Energy drinks is an explosive category. These fruity drinks are fueled with plenty of caffeine, plus exotic enhancements such as taurine, ginseng, guarana and mate. Red Bull, one of the first and best-known concoctions, is popular in bars and lounges where it’s mixed into cocktails or served on the side to counteract the effects of alcohol. In keeping with their twenty-something target audience, brands have high-powered monikers like Adrenaline Rush, Ripped to the Max, Rock Star, Crunch, Xtazy, Hype and Sobe Energy. One of the more unusual entrants is Nexcite Niagara Drink, which claims to be Viagra in a bottle. The pricey pour is bright blue and made from an “erotic recipe” of South American herbs, including damiana, yerba mate, schizandra, ginseng and caffeine. “Don’t drink alone,” the package warns.


Pumped up Potions

Many traditional beverages have been given a nutritional—and marketing—boost with vitamins, minerals or other additives. Most of the major orange juice producers now sell OJ enhanced with calcium (the equivalent of a glass of milk) plus Vitamin D. Examples include Tropicana Calcium & Vitamin D and Minute Maid Original & Calcium. Another OJ trend is pumping up the pulp with “Extra Pulp” varieties.

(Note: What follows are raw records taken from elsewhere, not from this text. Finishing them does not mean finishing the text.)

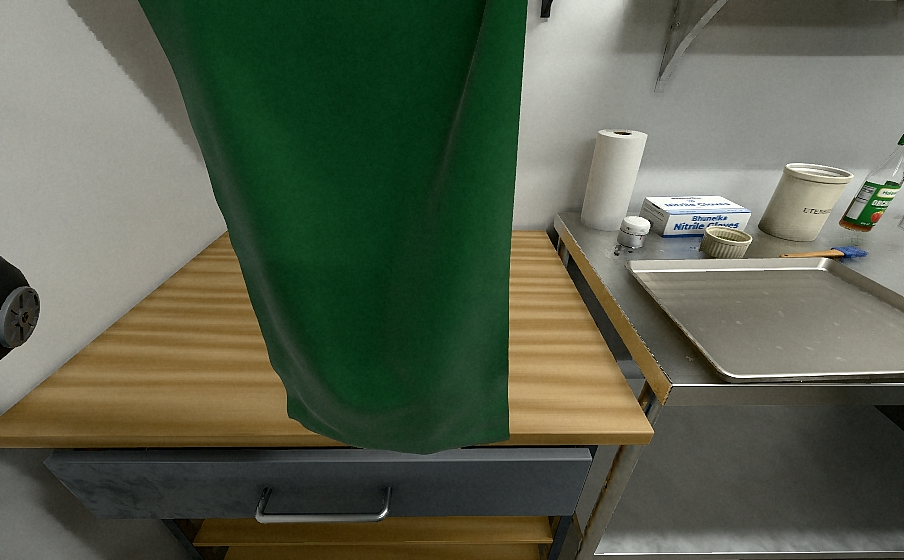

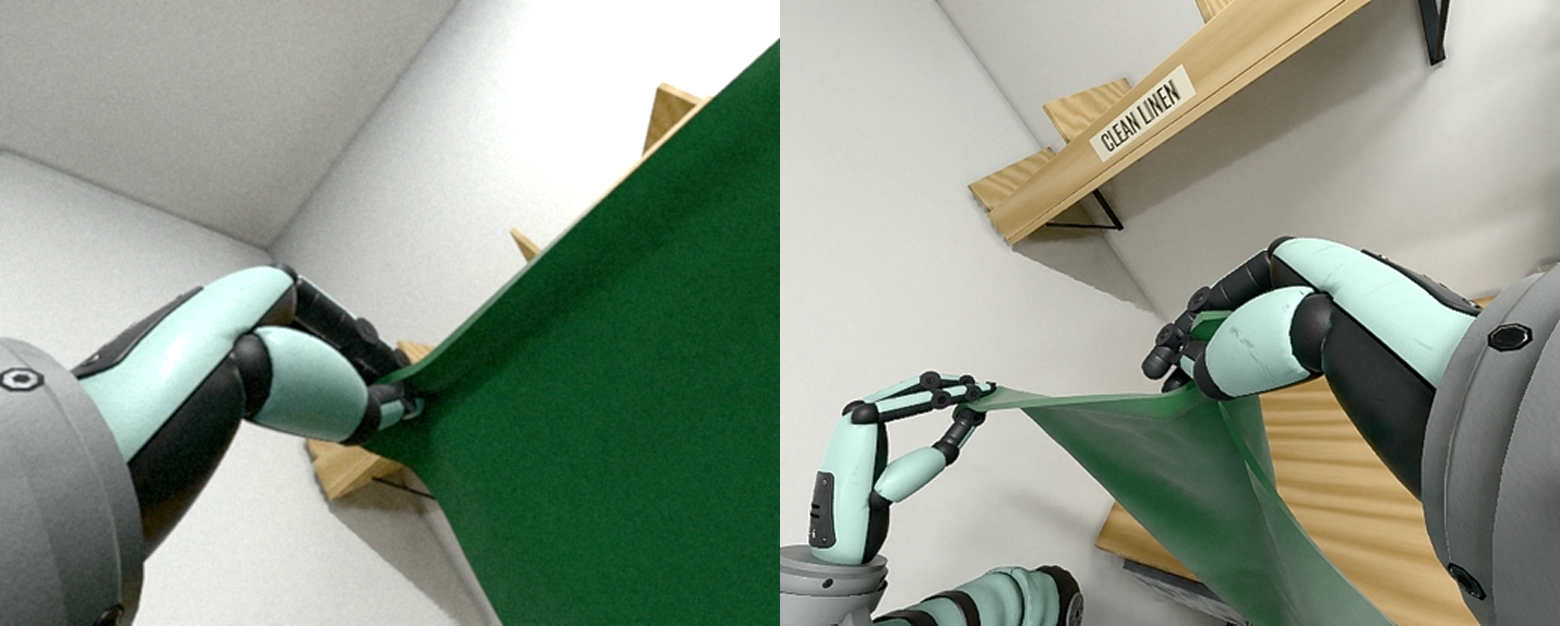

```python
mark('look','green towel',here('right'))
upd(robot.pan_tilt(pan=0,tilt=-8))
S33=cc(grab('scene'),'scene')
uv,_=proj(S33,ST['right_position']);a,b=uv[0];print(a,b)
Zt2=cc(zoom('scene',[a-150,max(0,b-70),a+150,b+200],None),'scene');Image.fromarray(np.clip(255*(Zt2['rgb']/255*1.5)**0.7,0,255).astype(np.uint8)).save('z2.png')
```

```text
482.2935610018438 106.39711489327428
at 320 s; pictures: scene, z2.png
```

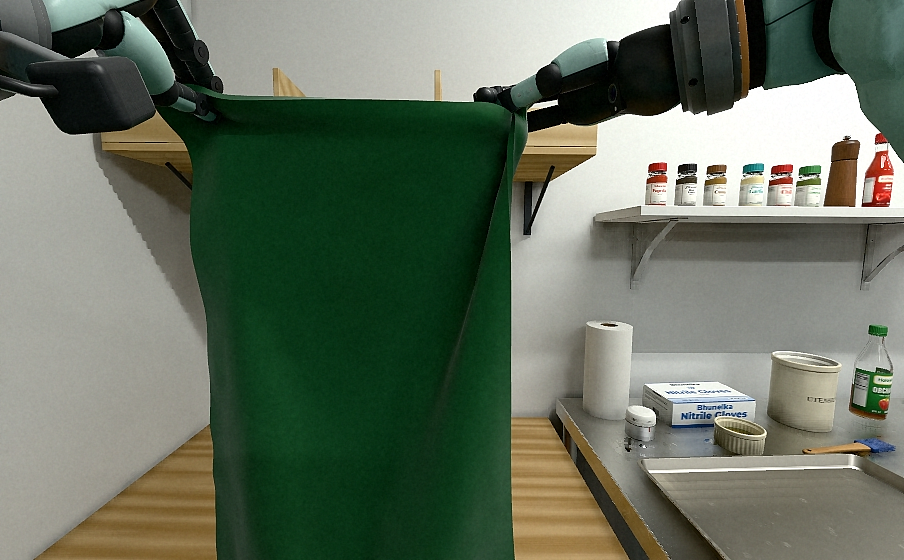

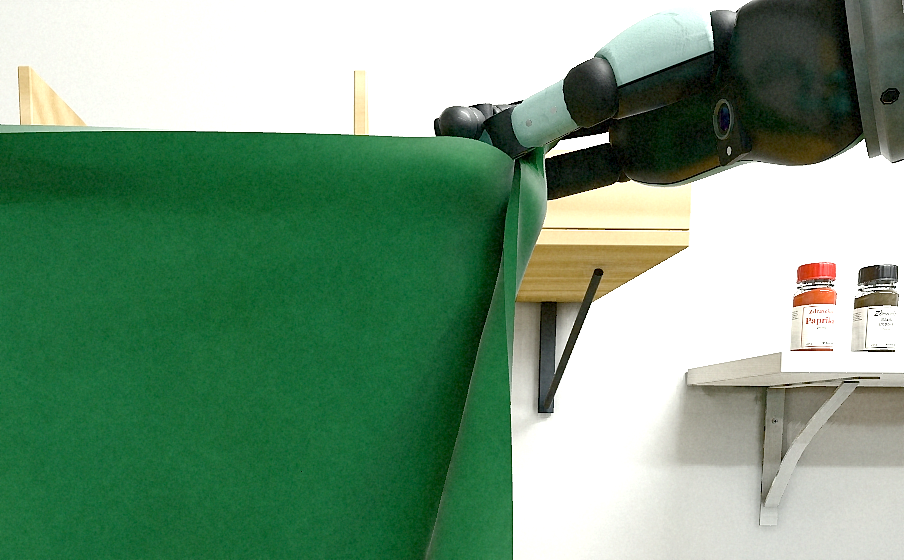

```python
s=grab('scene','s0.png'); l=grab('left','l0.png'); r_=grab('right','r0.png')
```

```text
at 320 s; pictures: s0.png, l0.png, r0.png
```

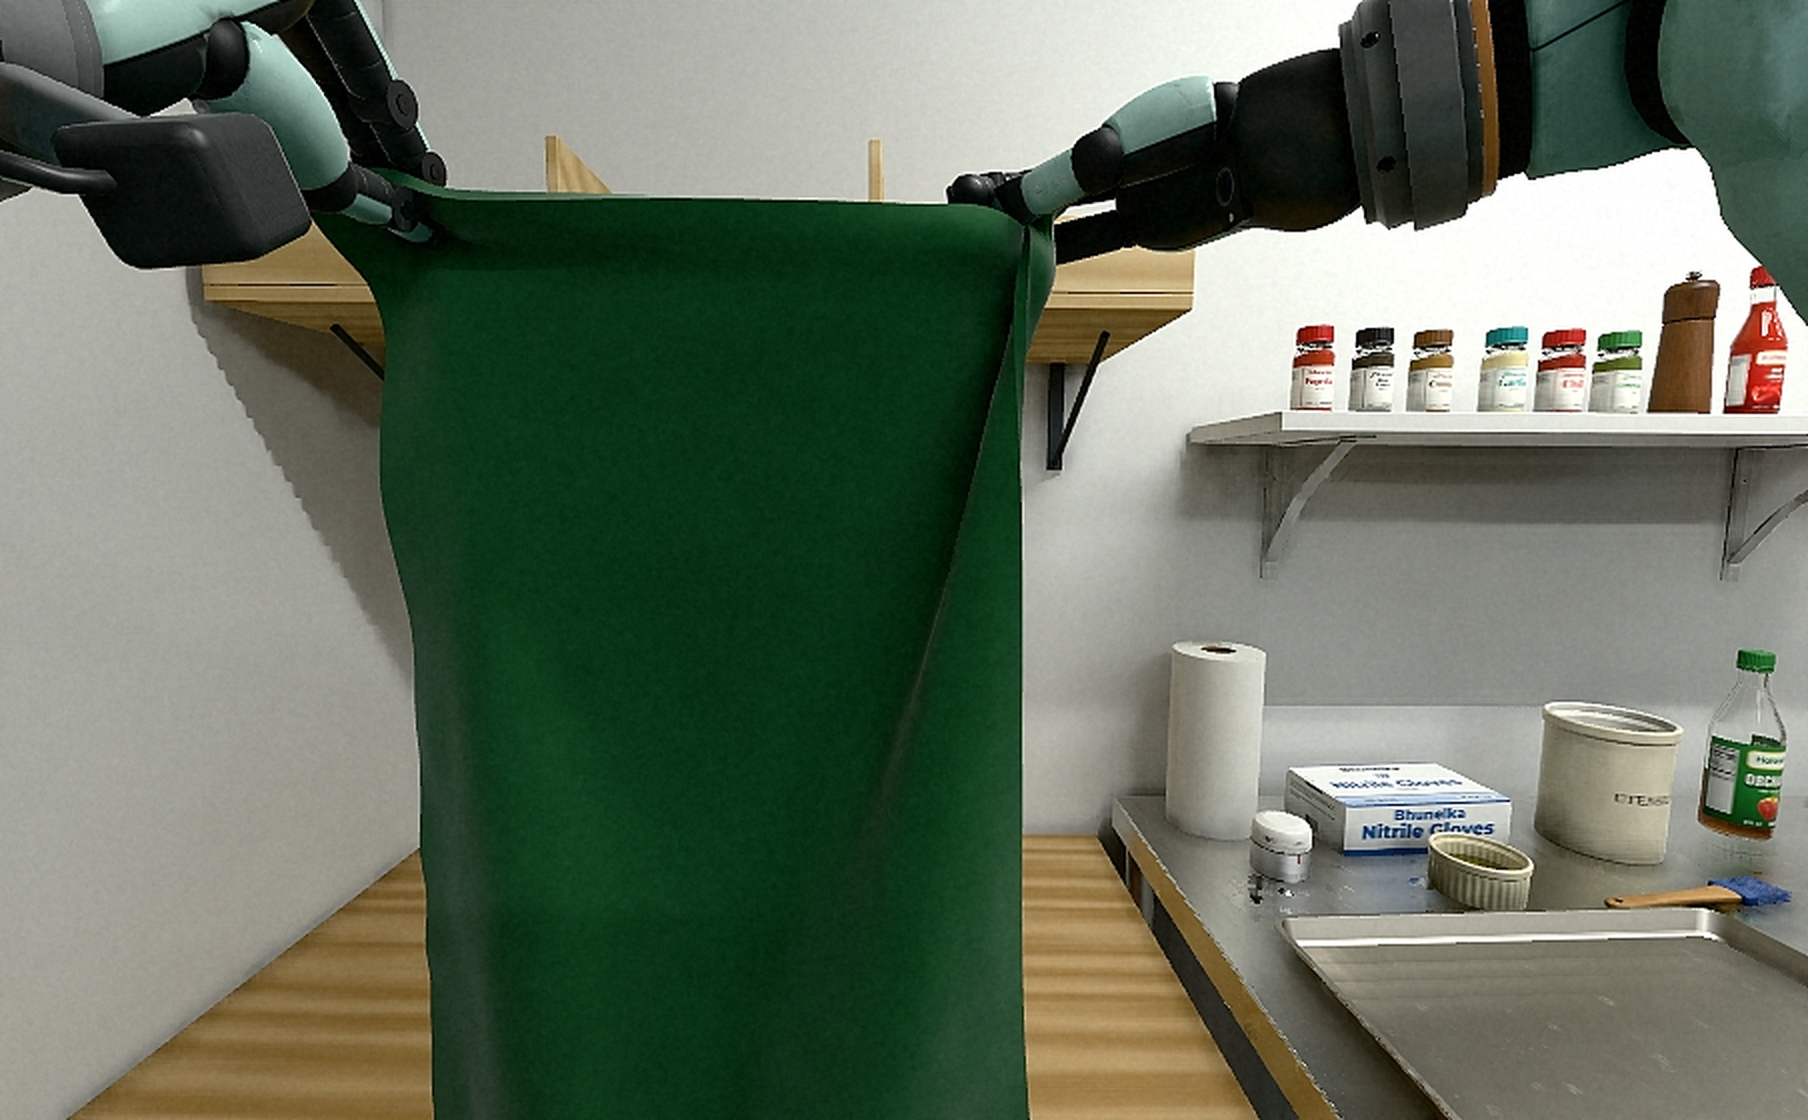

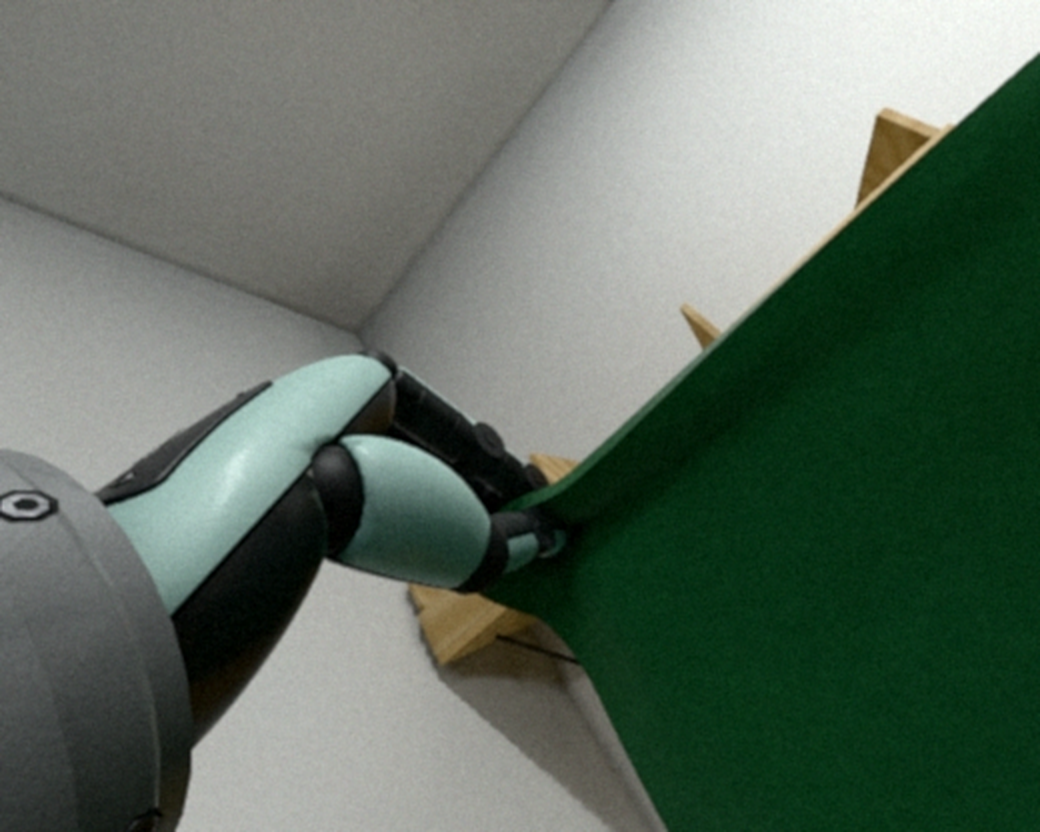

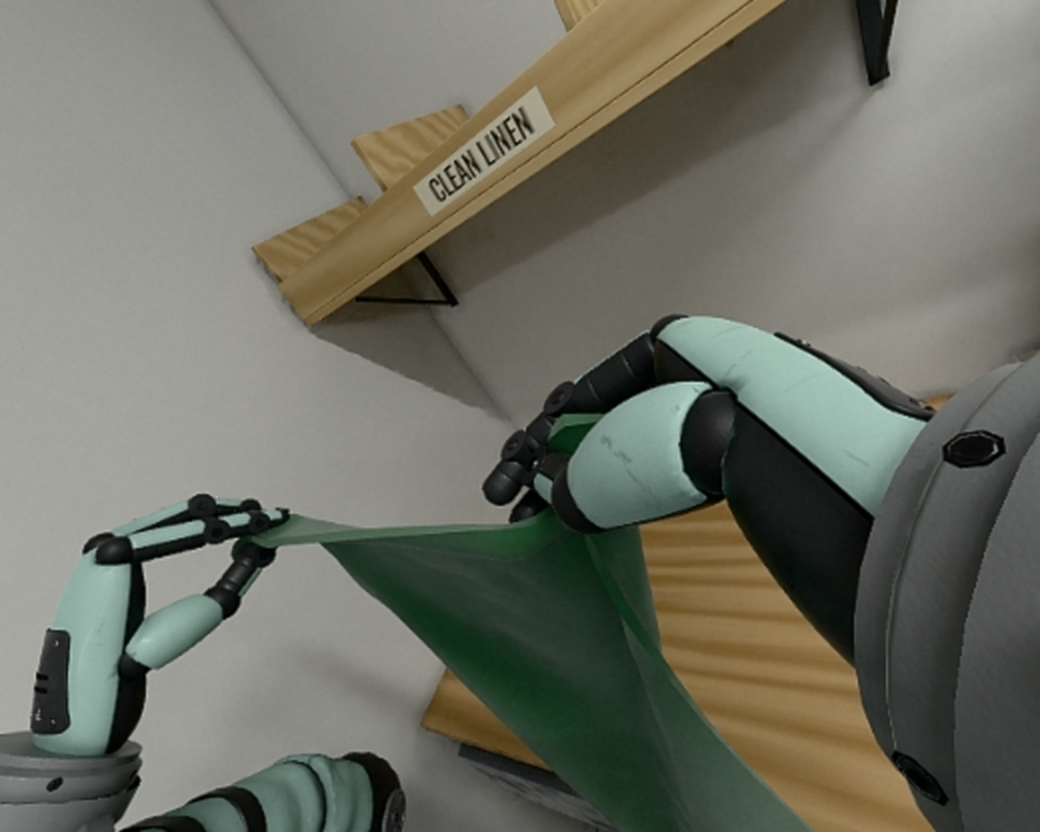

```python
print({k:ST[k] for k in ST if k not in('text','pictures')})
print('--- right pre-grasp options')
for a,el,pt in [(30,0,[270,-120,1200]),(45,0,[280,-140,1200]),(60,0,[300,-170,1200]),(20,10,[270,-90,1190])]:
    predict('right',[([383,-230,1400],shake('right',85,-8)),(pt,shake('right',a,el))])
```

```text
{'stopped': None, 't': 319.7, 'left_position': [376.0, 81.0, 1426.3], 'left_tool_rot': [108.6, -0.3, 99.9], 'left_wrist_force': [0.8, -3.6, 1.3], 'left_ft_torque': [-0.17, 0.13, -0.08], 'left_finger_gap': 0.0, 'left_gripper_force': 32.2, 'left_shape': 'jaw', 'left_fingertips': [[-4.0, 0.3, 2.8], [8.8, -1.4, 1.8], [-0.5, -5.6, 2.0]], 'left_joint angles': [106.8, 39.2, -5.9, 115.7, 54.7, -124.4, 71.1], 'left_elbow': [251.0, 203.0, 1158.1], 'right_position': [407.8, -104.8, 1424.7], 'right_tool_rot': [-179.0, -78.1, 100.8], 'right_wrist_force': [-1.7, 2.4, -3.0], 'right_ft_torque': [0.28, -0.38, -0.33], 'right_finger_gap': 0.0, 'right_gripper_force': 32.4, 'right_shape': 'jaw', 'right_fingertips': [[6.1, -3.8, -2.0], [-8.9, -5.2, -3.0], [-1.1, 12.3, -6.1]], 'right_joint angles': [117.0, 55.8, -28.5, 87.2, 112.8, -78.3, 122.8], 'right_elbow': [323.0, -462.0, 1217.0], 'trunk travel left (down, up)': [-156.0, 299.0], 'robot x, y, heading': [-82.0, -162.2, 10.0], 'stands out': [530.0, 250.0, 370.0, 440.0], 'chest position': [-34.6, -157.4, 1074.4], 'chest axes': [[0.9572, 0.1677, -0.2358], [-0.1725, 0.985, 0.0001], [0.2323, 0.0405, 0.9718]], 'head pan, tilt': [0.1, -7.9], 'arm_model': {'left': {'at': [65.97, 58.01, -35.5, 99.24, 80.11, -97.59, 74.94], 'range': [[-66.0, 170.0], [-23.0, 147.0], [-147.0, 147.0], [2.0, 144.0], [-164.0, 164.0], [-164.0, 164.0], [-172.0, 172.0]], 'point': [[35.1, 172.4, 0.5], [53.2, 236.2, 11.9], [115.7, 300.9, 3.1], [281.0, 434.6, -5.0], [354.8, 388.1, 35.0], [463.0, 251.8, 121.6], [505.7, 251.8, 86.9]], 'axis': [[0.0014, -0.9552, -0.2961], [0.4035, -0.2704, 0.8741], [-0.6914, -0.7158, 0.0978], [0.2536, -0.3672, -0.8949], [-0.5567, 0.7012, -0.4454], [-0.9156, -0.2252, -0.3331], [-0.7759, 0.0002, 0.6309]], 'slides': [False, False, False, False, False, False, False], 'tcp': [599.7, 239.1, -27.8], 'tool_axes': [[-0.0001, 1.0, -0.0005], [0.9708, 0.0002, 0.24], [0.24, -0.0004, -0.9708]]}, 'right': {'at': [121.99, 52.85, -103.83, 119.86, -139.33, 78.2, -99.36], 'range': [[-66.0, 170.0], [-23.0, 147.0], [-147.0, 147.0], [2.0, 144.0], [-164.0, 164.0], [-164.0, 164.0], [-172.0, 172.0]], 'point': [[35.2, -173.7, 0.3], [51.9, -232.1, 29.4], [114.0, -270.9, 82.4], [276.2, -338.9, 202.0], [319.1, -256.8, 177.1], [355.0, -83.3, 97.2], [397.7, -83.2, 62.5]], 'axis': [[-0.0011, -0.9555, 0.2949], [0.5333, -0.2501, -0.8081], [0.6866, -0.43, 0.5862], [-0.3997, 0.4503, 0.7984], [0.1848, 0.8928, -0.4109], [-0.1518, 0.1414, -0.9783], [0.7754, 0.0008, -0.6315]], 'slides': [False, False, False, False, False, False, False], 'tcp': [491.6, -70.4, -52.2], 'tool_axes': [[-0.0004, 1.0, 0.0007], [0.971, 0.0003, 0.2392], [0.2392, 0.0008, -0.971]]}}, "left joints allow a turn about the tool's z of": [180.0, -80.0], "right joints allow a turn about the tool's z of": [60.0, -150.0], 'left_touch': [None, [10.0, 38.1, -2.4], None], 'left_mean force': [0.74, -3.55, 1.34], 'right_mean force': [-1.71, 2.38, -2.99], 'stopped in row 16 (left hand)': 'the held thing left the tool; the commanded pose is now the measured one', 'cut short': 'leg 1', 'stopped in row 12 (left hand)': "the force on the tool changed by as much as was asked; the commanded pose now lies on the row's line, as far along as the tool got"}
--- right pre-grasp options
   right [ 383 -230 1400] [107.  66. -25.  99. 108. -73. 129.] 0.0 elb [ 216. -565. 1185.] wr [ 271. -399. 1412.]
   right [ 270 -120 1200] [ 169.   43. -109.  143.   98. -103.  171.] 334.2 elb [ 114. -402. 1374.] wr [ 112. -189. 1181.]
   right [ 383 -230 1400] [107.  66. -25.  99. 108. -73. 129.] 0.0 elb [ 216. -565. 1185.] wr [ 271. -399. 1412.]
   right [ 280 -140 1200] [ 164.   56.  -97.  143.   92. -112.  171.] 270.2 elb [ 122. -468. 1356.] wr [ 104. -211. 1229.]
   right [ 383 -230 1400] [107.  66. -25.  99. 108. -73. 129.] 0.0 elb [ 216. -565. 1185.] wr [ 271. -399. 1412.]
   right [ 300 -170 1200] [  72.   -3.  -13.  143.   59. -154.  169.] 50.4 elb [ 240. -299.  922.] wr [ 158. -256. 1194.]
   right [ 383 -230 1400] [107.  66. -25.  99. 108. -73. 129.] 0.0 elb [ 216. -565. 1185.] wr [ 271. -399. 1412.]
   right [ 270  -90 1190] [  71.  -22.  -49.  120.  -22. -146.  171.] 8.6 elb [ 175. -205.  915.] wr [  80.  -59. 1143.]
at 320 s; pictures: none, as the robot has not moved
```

Vegetable juices are usually tomato-based and contain antioxidants like lycopene and lutein. Major players include V8, Motts Clamato and Campbell Tomato Juice. Spicy and even “smoothie” variations are now on the market as well.


What’s in the Additives?

Here’s a primer on the most common enhancers fortifying ready-to-drink juices and energy drinks. Many can also be blended into house-made concoctions.

Bee pollen: Actually this is flower pollen that sticks to bees’ legs as they gather honey. It is the “perfect food,” say promoters, containing all the essentials to boost the immune system and combat fatigue. Caution: it can cause bad allergic reactions in some people.

Calcium: This mineral is key to maintaining strong bones and may ward off high blood pressure.

Echinacea: This North American flower is believed to stimulate the immune system. The jury is still out on its effectiveness.

Ginkgo: The leaves of this ancient tree are purported to improve mental alertness and memory. They also have a blood-thinning effect, which can be dangerous in combination with other drugs.

Ginseng: This plant’s root has long been used by the Chinese as a cure-all, with many benefits attributed to it.

Green/white tea: Proved to be a potent source of antioxidants, these teas may help prevent certain cancers, delay aging and mitigate arthritis.

Guarana: Derived from the fruit of a Brazilian plant, this stimulant goes into many South American soft drinks and is used as a booster in energy drinks.

Kava: A member of the pepper family, an extract of the root is used as a relaxant. The FDA has warned that kava can be toxic to the liver.

Rooibos: Marketed as “red tea,” leaves from this South African bush are loaded with antioxidants but no caffeine.

St. John’s Wort: This perennial is employed as an anti-depressant.

Wheatgrass: The young sprouts boast chlorophyll, amino acids and enzymes that claim to cleanse and rejuvenate the blood.

Yerba Mate: A type of holly that’s usually brewed as hot tea; extracts are appearing in ready-to-drink beverages.